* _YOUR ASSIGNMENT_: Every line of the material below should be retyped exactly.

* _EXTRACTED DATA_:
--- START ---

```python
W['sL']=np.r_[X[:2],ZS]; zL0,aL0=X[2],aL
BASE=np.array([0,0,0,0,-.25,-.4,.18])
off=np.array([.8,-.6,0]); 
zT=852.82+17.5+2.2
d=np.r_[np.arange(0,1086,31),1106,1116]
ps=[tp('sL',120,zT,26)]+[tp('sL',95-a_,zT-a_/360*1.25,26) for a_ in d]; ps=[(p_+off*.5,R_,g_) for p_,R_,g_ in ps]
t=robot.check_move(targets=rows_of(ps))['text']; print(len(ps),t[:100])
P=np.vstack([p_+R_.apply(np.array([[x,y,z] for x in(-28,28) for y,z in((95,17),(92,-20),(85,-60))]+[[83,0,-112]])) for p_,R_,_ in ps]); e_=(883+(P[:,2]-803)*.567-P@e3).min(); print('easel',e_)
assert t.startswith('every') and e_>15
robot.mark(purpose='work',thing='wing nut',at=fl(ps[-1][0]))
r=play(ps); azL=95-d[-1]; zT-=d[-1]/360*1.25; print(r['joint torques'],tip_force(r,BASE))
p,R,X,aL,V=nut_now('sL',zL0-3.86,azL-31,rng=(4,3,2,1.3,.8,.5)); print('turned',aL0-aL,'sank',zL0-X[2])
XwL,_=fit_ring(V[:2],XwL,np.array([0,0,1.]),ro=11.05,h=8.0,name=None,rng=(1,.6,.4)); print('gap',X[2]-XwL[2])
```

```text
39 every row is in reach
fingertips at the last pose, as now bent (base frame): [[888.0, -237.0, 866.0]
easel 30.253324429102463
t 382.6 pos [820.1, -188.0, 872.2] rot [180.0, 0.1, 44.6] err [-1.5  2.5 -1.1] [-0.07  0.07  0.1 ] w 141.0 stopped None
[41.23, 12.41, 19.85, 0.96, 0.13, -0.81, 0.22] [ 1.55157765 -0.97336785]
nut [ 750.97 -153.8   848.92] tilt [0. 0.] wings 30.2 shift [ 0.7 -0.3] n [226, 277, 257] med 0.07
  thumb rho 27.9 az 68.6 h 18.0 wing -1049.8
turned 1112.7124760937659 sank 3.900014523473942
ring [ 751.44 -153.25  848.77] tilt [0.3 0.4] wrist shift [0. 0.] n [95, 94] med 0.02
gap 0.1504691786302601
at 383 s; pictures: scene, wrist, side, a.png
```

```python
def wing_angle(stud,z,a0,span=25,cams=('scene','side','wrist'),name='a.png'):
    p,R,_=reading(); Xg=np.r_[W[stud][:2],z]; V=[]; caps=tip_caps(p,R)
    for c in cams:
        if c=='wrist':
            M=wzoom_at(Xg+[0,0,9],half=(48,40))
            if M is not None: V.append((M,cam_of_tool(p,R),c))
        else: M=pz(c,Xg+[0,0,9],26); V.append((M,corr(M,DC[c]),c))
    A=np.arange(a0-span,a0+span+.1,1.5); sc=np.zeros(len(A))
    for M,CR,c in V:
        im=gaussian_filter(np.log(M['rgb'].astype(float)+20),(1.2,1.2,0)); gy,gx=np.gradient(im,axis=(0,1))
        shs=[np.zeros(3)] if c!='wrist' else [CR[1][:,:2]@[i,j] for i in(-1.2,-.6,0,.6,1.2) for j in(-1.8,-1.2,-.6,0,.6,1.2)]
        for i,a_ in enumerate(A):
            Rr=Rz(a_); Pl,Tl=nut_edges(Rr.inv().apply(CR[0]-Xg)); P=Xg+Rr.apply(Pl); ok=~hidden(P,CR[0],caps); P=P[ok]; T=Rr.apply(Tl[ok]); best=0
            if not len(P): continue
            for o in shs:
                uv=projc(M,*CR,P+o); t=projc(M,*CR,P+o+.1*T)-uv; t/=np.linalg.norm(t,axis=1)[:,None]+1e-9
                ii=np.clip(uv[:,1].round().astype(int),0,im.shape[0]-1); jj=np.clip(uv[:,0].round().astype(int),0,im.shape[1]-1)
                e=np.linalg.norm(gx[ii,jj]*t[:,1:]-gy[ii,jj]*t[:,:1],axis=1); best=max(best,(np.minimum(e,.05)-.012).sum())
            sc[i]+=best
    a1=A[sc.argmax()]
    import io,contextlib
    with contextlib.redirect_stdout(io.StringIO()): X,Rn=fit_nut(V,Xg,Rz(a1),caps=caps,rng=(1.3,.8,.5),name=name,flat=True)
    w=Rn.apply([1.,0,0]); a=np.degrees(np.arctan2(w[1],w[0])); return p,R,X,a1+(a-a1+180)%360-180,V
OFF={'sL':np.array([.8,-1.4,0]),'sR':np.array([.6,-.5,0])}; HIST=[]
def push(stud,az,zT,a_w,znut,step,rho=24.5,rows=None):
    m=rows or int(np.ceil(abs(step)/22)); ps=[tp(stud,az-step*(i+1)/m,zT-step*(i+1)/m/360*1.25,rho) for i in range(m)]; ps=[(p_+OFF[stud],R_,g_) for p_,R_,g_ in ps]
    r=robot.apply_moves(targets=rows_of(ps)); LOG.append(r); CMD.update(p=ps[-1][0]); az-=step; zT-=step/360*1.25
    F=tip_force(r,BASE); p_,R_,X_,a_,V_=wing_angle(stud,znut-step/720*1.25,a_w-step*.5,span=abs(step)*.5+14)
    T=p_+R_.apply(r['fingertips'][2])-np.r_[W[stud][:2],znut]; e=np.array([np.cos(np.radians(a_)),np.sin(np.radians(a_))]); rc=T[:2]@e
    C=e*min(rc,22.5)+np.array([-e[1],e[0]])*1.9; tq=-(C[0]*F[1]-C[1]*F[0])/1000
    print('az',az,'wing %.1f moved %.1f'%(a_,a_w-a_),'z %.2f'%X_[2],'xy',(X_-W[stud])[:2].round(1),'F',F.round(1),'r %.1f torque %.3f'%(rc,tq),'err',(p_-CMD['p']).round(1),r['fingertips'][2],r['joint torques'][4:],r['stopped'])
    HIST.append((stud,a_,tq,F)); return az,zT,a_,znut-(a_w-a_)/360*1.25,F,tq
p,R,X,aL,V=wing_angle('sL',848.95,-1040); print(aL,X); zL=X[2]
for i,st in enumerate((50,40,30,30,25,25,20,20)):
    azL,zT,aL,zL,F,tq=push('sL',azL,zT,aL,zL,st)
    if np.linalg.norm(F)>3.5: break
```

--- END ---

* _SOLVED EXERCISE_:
```python
W['sL']=np.r_[X[:2],ZS]; zL0,aL0=X[2],aL
BASE=np.array([0,0,0,0,-.25,-.4,.18])
off=np.array([.8,-.6,0]); 
zT=852.82+17.5+2.2
d=np.r_[np.arange(0,1086,31),1106,1116]
ps=[tp('sL',120,zT,26)]+[tp('sL',95-a_,zT-a_/360*1.25,26) for a_ in d]; ps=[(p_+off*.5,R_,g_) for p_,R_,g_ in ps]
t=robot.check_move(targets=rows_of(ps))['text']; print(len(ps),t[:100])
P=np.vstack([p_+R_.apply(np.array([[x,y,z] for x in(-28,28) for y,z in((95,17),(92,-20),(85,-60))]+[[83,0,-112]])) for p_,R_,_ in ps]); e_=(883+(P[:,2]-803)*.567-P@e3).min(); print('easel',e_)
assert t.startswith('every') and e_>15
robot.mark(purpose='work',thing='wing nut',at=fl(ps[-1][0]))
r=play(ps); azL=95-d[-1]; zT-=d[-1]/360*1.25; print(r['joint torques'],tip_force(r,BASE))
p,R,X,aL,V=nut_now('sL',zL0-3.86,azL-31,rng=(4,3,2,1.3,.8,.5)); print('turned',aL0-aL,'sank',zL0-X[2])
XwL,_=fit_ring(V[:2],XwL,np.array([0,0,1.]),ro=11.05,h=8.0,name=None,rng=(1,.6,.4)); print('gap',X[2]-XwL[2])
```

```text
39 every row is in reach
fingertips at the last pose, as now bent (base frame): [[888.0, -237.0, 866.0]
easel 30.253324429102463
t 382.6 pos [820.1, -188.0, 872.2] rot [180.0, 0.1, 44.6] err [-1.5  2.5 -1.1] [-0.07  0.07  0.1 ] w 141.0 stopped None
[41.23, 12.41, 19.85, 0.96, 0.13, -0.81, 0.22] [ 1.55157765 -0.97336785]
nut [ 750.97 -153.8   848.92] tilt [0. 0.] wings 30.2 shift [ 0.7 -0.3] n [226, 277, 257] med 0.07
  thumb rho 27.9 az 68.6 h 18.0 wing -1049.8
turned 1112.7124760937659 sank 3.900014523473942
ring [ 751.44 -153.25  848.77] tilt [0.3 0.4] wrist shift [0. 0.] n [95, 94] med 0.02
gap 0.1504691786302601
at 383 s; pictures: scene, wrist, side, a.png
```

```python
def wing_angle(stud,z,a0,span=25,cams=('scene','side','wrist'),name='a.png'):
    p,R,_=reading(); Xg=np.r_[W[stud][:2],z]; V=[]; caps=tip_caps(p,R)
    for c in cams:
        if c=='wrist':
            M=wzoom_at(Xg+[0,0,9],half=(48,40))
            if M is not None: V.append((M,cam_of_tool(p,R),c))
        else: M=pz(c,Xg+[0,0,9],26); V.append((M,corr(M,DC[c]),c))
    A=np.arange(a0-span,a0+span+.1,1.5); sc=np.zeros(len(A))
    for M,CR,c in V:
        im=gaussian_filter(np.log(M['rgb'].astype(float)+20),(1.2,1.2,0)); gy,gx=np.gradient(im,axis=(0,1))
        shs=[np.zeros(3)] if c!='wrist' else [CR[1][:,:2]@[i,j] for i in(-1.2,-.6,0,.6,1.2) for j in(-1.8,-1.2,-.6,0,.6,1.2)]
        for i,a_ in enumerate(A):
            Rr=Rz(a_); Pl,Tl=nut_edges(Rr.inv().apply(CR[0]-Xg)); P=Xg+Rr.apply(Pl); ok=~hidden(P,CR[0],caps); P=P[ok]; T=Rr.apply(Tl[ok]); best=0
            if not len(P): continue
            for o in shs:
                uv=projc(M,*CR,P+o); t=projc(M,*CR,P+o+.1*T)-uv; t/=np.linalg.norm(t,axis=1)[:,None]+1e-9
                ii=np.clip(uv[:,1].round().astype(int),0,im.shape[0]-1); jj=np.clip(uv[:,0].round().astype(int),0,im.shape[1]-1)
                e=np.linalg.norm(gx[ii,jj]*t[:,1:]-gy[ii,jj]*t[:,:1],axis=1); best=max(best,(np.minimum(e,.05)-.012).sum())
            sc[i]+=best
    a1=A[sc.argmax()]
    import io,contextlib
    with contextlib.redirect_stdout(io.StringIO()): X,Rn=fit_nut(V,Xg,Rz(a1),caps=caps,rng=(1.3,.8,.5),name=name,flat=True)
    w=Rn.apply([1.,0,0]); a=np.degrees(np.arctan2(w[1],w[0])); return p,R,X,a1+(a-a1+180)%360-180,V
OFF={'sL':np.array([.8,-1.4,0]),'sR':np.array([.6,-.5,0])}; HIST=[]
def push(stud,az,zT,a_w,znut,step,rho=24.5,rows=None):
    m=rows or int(np.ceil(abs(step)/22)); ps=[tp(stud,az-step*(i+1)/m,zT-step*(i+1)/m/360*1.25,rho) for i in range(m)]; ps=[(p_+OFF[stud],R_,g_) for p_,R_,g_ in ps]
    r=robot.apply_moves(targets=rows_of(ps)); LOG.append(r); CMD.update(p=ps[-1][0]); az-=step; zT-=step/360*1.25
    F=tip_force(r,BASE); p_,R_,X_,a_,V_=wing_angle(stud,znut-step/720*1.25,a_w-step*.5,span=abs(step)*.5+14)
    T=p_+R_.apply(r['fingertips'][2])-np.r_[W[stud][:2],znut]; e=np.array([np.cos(np.radians(a_)),np.sin(np.radians(a_))]); rc=T[:2]@e
    C=e*min(rc,22.5)+np.array([-e[1],e[0]])*1.9; tq=-(C[0]*F[1]-C[1]*F[0])/1000
    print('az',az,'wing %.1f moved %.1f'%(a_,a_w-a_),'z %.2f'%X_[2],'xy',(X_-W[stud])[:2].round(1),'F',F.round(1),'r %.1f torque %.3f'%(rc,tq),'err',(p_-CMD['p']).round(1),r['fingertips'][2],r['joint torques'][4:],r['stopped'])
    HIST.append((stud,a_,tq,F)); return az,zT,a_,znut-(a_w-a_)/360*1.25,F,tq
p,R,X,aL,V=wing_angle('sL',848.95,-1040); print(aL,X); zL=X[2]
for i,st in enumerate((50,40,30,30,25,25,20,20)):
    azL,zT,aL,zL,F,tq=push('sL',azL,zT,aL,zL,st)
    if np.linalg.norm(F)>3.5: break
```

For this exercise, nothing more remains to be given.